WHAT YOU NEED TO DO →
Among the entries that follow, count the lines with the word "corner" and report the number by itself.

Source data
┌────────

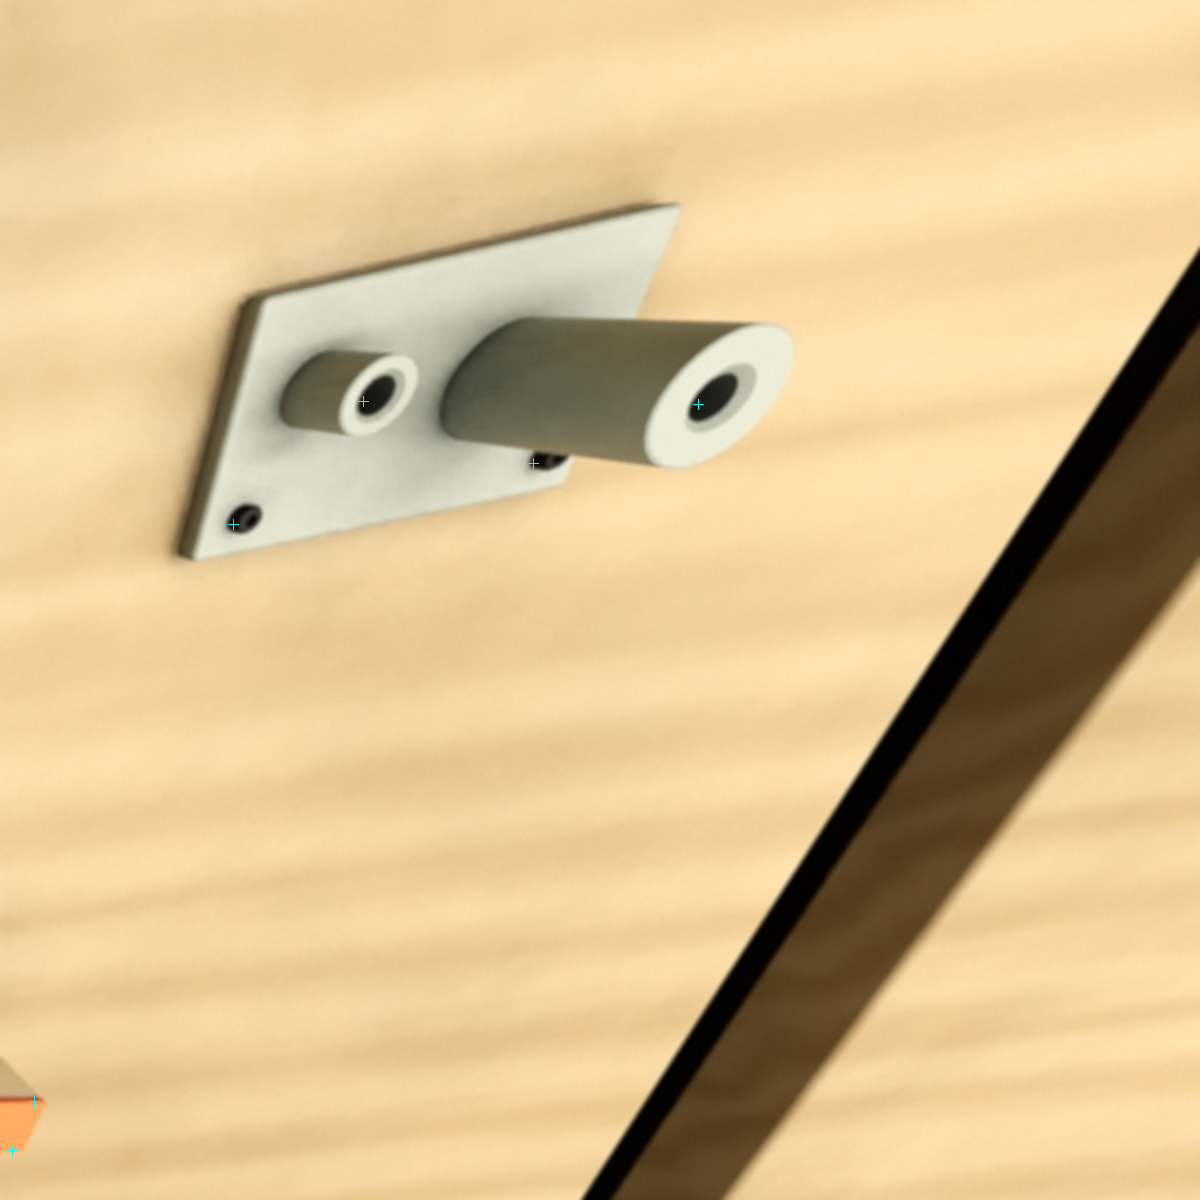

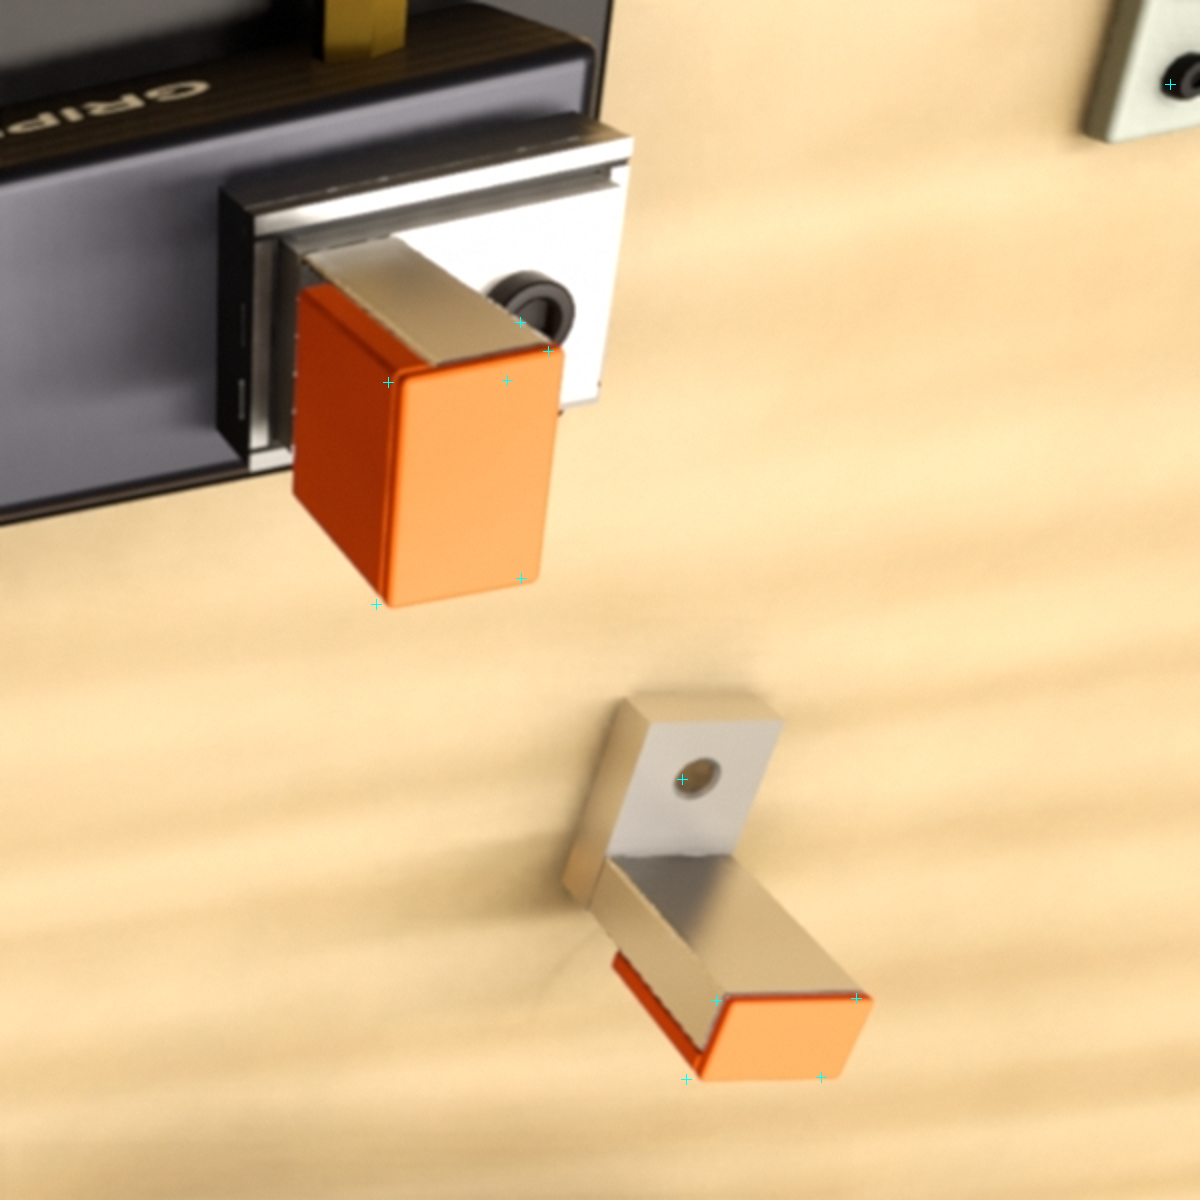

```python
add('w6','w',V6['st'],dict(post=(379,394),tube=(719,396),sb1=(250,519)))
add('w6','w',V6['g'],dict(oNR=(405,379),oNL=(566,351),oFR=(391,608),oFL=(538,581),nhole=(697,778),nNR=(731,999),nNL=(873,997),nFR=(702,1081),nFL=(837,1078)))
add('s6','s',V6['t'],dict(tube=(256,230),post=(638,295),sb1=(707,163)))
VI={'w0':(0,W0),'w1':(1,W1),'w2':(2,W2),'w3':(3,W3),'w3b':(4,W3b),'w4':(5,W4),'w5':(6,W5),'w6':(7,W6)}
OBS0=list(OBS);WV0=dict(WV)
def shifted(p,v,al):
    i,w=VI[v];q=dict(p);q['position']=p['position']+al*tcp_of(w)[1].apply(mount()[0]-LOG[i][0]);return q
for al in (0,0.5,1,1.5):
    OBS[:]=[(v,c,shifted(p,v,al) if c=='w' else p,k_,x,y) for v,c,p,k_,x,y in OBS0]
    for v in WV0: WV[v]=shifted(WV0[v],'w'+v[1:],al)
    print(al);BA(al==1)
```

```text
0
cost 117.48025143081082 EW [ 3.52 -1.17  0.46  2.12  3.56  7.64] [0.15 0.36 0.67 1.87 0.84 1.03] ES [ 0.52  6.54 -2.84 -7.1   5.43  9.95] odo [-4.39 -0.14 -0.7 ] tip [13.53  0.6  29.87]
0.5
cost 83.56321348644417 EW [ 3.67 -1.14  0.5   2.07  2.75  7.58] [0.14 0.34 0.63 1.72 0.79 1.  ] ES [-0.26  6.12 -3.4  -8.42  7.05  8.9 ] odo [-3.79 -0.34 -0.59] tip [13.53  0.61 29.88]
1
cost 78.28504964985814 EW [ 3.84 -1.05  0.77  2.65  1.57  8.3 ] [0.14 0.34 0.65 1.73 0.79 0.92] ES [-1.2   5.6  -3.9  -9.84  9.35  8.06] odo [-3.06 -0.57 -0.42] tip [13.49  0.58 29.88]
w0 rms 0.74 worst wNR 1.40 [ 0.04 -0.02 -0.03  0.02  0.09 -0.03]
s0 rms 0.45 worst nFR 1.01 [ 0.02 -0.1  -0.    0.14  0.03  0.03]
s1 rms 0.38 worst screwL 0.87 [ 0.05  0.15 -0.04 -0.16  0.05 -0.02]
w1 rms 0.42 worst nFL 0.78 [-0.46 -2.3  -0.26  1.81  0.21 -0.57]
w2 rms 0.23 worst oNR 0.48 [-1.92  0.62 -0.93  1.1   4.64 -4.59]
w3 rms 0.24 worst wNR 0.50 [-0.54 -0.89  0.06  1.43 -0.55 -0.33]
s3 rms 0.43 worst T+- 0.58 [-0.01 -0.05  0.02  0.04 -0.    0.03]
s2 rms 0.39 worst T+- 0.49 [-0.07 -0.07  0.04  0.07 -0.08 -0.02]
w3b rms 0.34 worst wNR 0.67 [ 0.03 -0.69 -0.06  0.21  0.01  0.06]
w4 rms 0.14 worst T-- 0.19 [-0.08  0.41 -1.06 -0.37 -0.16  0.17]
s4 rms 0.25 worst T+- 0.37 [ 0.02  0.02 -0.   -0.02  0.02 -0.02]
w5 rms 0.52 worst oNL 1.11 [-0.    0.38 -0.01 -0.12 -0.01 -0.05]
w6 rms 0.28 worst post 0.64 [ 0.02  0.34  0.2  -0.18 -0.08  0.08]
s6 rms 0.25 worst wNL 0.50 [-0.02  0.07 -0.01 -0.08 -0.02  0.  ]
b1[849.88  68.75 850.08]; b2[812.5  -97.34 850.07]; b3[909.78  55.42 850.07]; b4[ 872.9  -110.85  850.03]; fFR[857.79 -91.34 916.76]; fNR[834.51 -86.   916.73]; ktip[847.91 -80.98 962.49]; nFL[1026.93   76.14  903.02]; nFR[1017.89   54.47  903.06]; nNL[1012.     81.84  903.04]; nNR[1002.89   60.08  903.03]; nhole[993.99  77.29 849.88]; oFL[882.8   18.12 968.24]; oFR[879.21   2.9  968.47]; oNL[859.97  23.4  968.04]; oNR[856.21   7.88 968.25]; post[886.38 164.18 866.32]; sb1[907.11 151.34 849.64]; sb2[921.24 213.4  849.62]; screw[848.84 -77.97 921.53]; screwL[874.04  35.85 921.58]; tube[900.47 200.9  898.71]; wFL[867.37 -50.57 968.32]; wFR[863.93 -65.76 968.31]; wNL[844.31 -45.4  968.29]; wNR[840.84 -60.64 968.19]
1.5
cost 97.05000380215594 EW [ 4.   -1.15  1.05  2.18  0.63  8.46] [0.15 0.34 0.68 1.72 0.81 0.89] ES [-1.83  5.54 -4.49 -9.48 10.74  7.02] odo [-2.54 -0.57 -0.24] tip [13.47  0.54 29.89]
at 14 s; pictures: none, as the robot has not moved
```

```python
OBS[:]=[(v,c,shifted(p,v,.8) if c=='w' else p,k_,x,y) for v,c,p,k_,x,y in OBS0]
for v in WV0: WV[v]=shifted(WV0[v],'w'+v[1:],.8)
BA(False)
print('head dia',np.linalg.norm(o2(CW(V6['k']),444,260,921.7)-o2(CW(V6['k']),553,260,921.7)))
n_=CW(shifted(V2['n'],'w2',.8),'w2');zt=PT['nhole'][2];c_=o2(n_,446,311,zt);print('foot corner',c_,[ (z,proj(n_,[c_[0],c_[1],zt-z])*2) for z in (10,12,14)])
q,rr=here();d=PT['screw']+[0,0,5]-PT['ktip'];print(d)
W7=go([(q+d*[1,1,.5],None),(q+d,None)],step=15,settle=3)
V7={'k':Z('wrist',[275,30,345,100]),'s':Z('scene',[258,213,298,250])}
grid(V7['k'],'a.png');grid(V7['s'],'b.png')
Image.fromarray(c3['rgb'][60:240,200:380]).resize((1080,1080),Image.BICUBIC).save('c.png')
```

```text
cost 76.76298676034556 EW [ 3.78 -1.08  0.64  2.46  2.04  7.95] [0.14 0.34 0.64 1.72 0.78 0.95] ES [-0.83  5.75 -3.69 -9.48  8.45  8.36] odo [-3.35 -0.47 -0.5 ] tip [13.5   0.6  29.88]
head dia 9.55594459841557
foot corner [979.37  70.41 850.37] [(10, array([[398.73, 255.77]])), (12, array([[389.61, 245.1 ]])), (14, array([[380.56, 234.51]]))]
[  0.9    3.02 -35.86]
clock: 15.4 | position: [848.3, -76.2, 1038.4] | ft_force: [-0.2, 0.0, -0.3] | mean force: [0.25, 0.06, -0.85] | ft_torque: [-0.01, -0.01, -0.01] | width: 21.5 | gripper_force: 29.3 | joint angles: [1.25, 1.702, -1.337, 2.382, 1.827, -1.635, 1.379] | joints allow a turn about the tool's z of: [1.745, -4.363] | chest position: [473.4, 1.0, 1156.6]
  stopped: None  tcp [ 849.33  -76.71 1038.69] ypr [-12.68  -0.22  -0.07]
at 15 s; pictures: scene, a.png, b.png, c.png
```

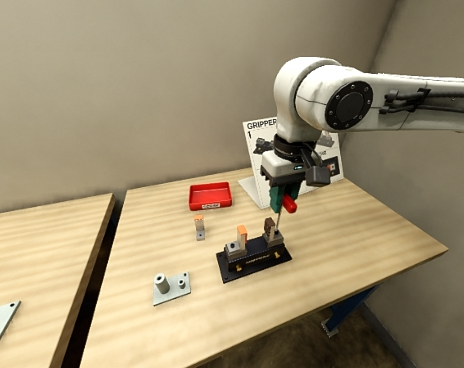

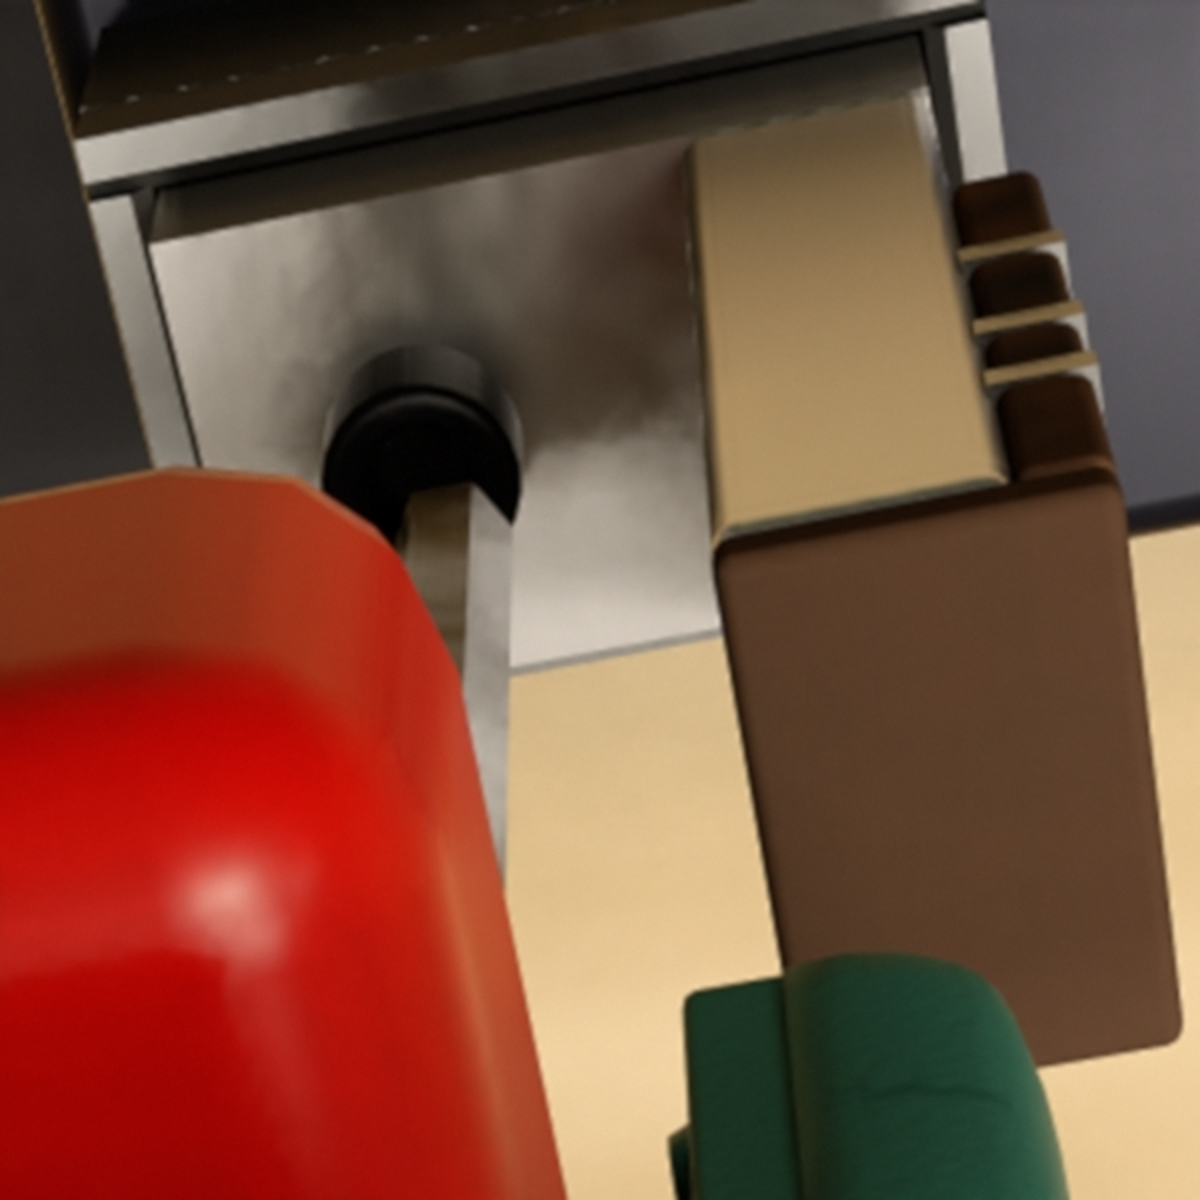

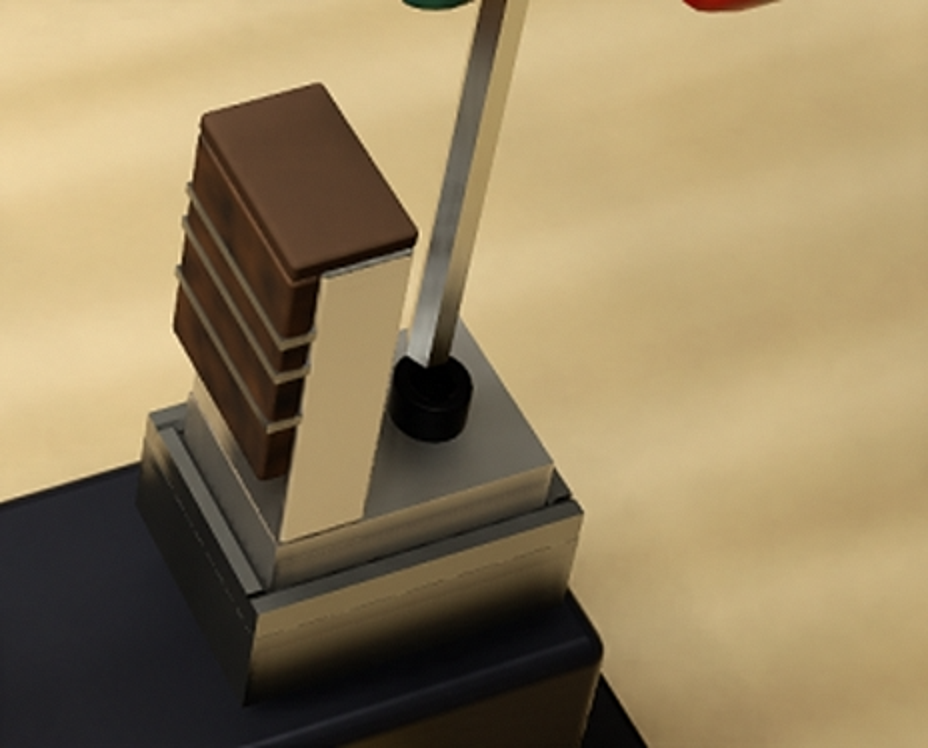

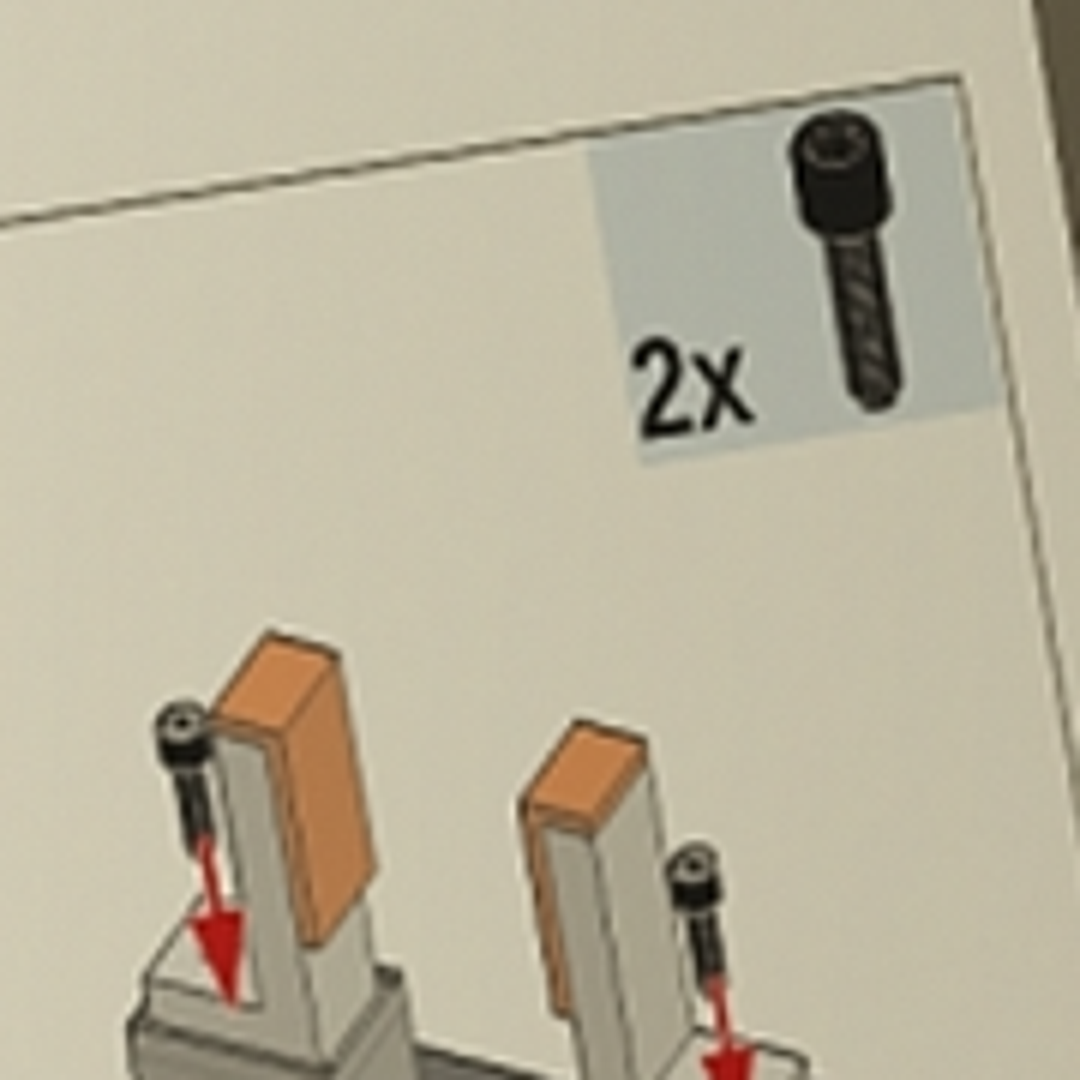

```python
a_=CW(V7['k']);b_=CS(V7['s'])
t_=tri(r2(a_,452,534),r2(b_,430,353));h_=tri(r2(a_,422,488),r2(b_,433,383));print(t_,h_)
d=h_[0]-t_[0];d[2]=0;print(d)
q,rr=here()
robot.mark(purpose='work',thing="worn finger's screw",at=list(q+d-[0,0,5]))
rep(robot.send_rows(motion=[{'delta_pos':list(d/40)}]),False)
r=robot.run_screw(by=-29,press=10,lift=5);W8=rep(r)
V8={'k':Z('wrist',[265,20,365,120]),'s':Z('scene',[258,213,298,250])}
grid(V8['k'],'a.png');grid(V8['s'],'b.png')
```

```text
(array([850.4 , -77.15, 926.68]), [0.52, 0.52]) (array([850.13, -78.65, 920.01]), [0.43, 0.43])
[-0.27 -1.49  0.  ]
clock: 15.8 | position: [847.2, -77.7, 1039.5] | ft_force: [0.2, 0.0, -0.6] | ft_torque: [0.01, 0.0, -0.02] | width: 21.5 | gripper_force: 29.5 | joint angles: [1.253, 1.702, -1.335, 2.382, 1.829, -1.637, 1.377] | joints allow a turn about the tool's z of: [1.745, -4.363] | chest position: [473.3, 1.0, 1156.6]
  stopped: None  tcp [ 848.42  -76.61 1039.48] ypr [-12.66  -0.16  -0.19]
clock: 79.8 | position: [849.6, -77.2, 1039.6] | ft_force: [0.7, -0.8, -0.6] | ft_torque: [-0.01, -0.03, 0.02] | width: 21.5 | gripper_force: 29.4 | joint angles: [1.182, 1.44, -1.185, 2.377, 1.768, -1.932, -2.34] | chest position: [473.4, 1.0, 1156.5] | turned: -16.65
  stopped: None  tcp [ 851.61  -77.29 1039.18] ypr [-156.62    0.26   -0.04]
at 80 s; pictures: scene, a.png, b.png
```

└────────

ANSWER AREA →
2